With Brexit now just 32 days away, the Daily Telegraph says Downing Street officials have drawn up a series of options to try to avoid a Tory rebellion over the possibility of leaving without a deal - including a delay of up to two months.
The Guardian goes further, suggesting Brexit could be postponed until 2021 under plans being examined by senior EU officials. The plan would allow time to solve the outstanding issues and make the Irish backstop redundant.
The Times says some ministers are now privately pressing Mrs May to rule out a no-deal Brexit when she makes a Commons statement on Tuesday.
If not, they say, she will face the likely success of an amendment put forward by the Labour MP Yvette Cooper, which would hand power to Parliament if there is no deal by 13 March.
"Delay Dismay" is the headline in the Sun, summing up its feelings on the matter.

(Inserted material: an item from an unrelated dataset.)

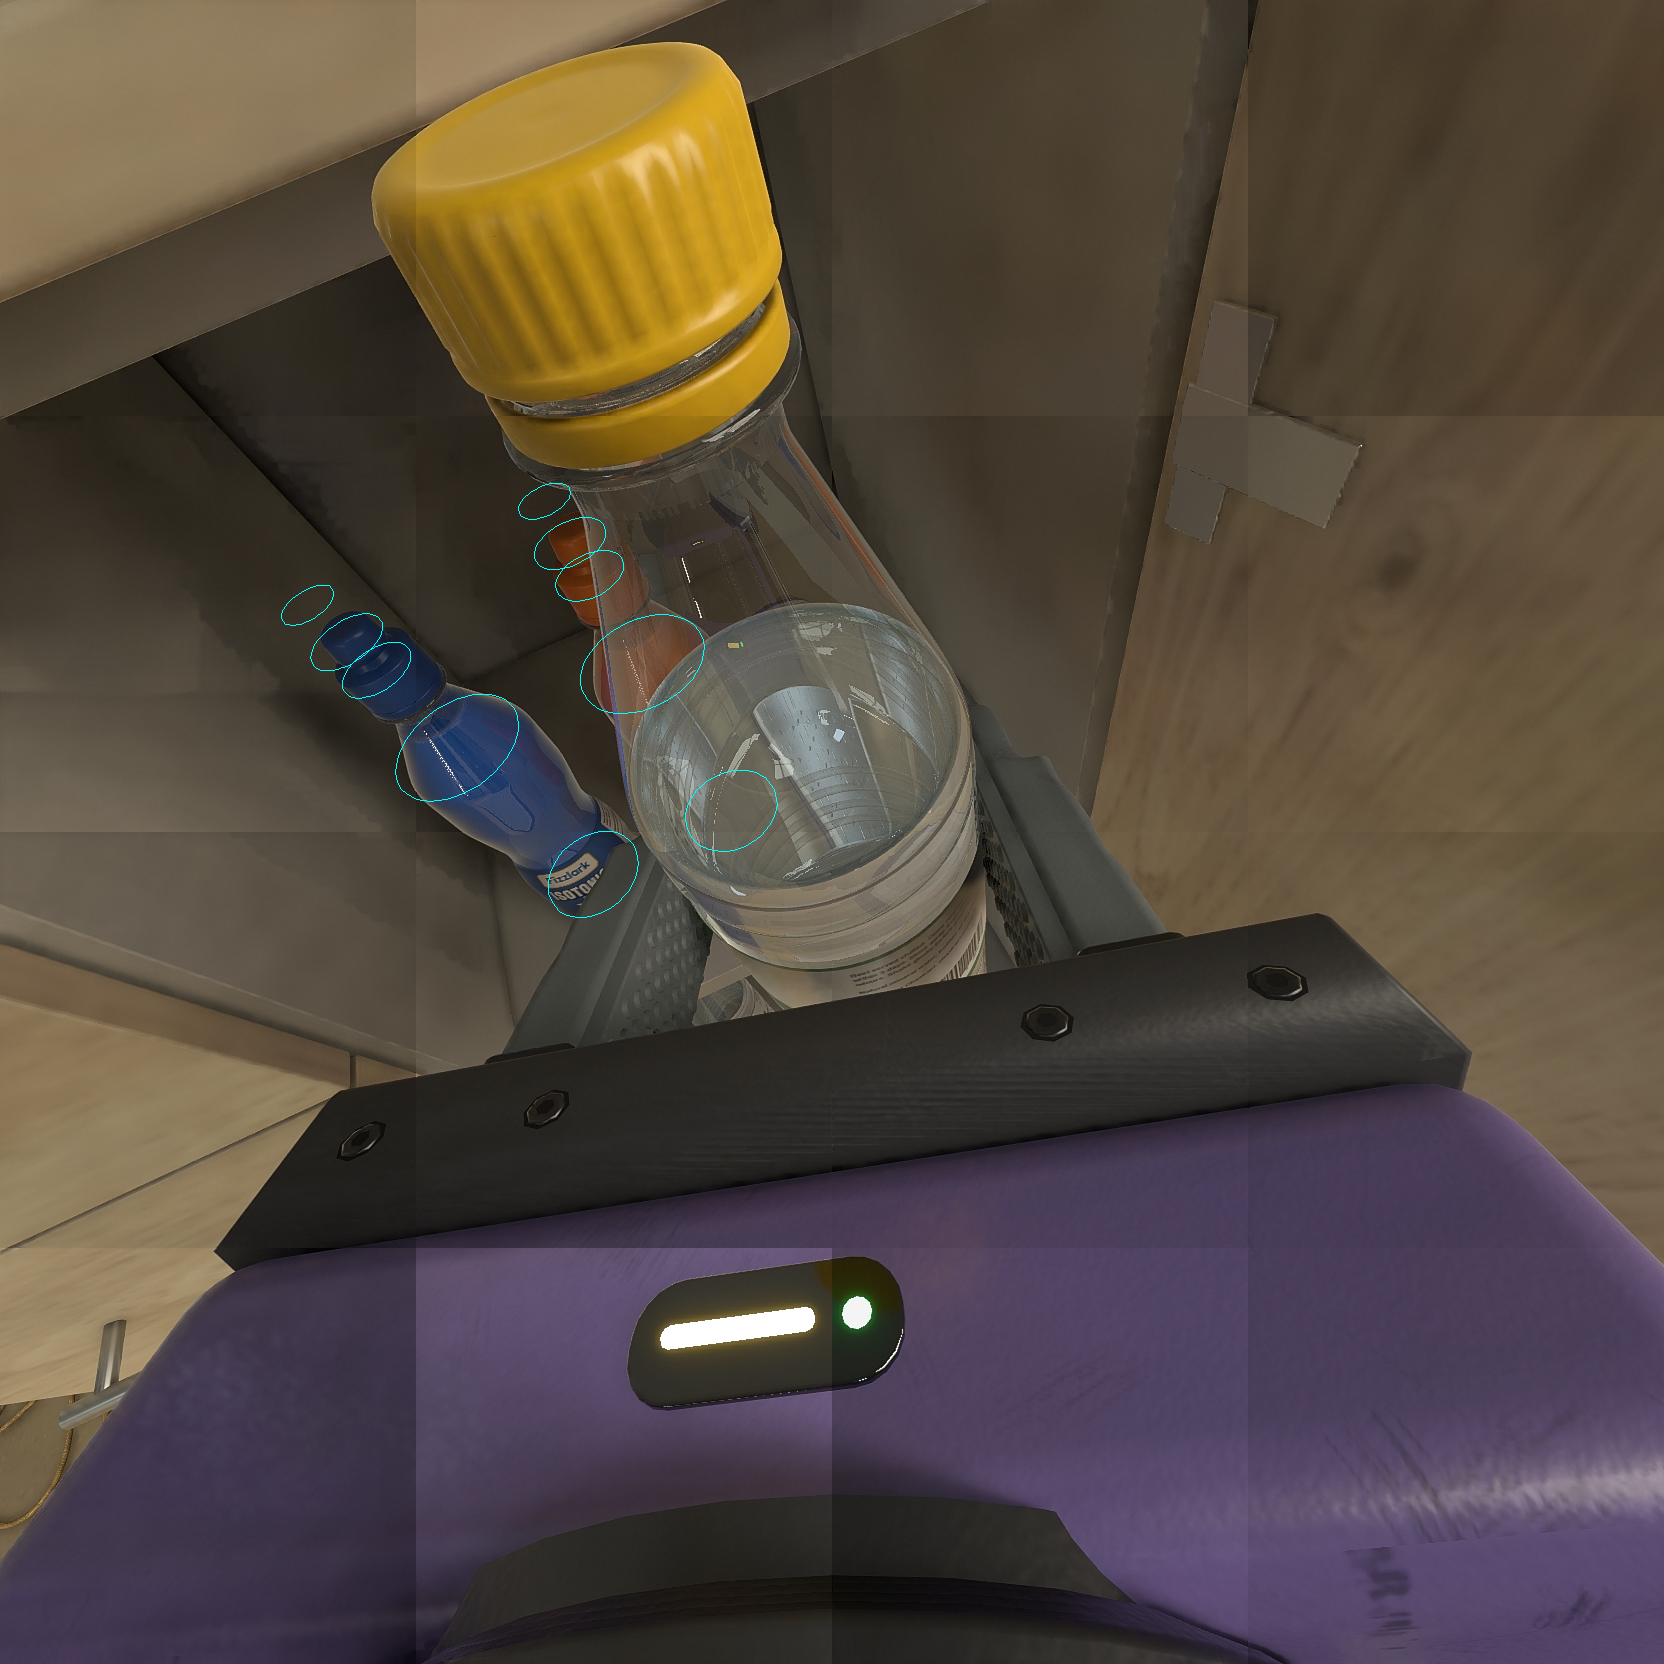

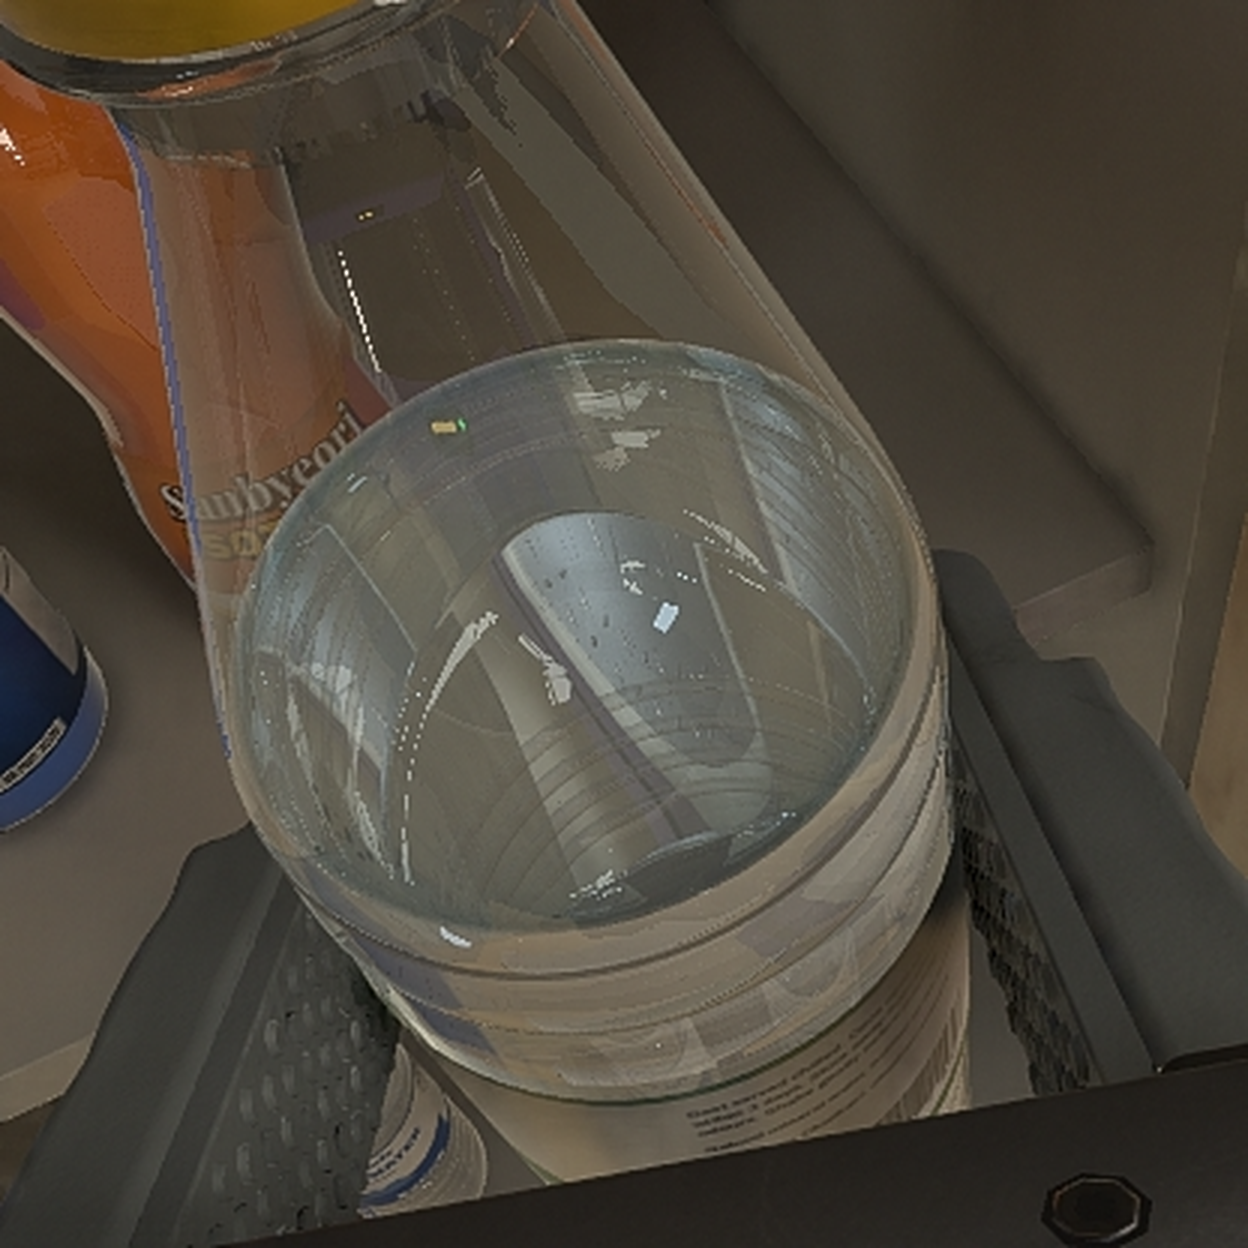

The paper says the last thing Mrs May needs is "cabinet rebellions, backbench grandstanding and a leadership beauty contest".
The Times also claims it has seen leaked cabinet documents suggesting the government is considering setting up a hardship fund for families adversely affected by Brexit.
The paper says a surge in unemployment is projected if that happens and the fund would be used to help those left impoverished. The paper reports that other plans include protections for parts of the country "geographically vulnerable to food shortages".
The former Labour cabinet minister Alan Johnson has told the Daily Mirror he is not sure he wants Jeremy Corbyn to be prime minister, although he does want his party in power.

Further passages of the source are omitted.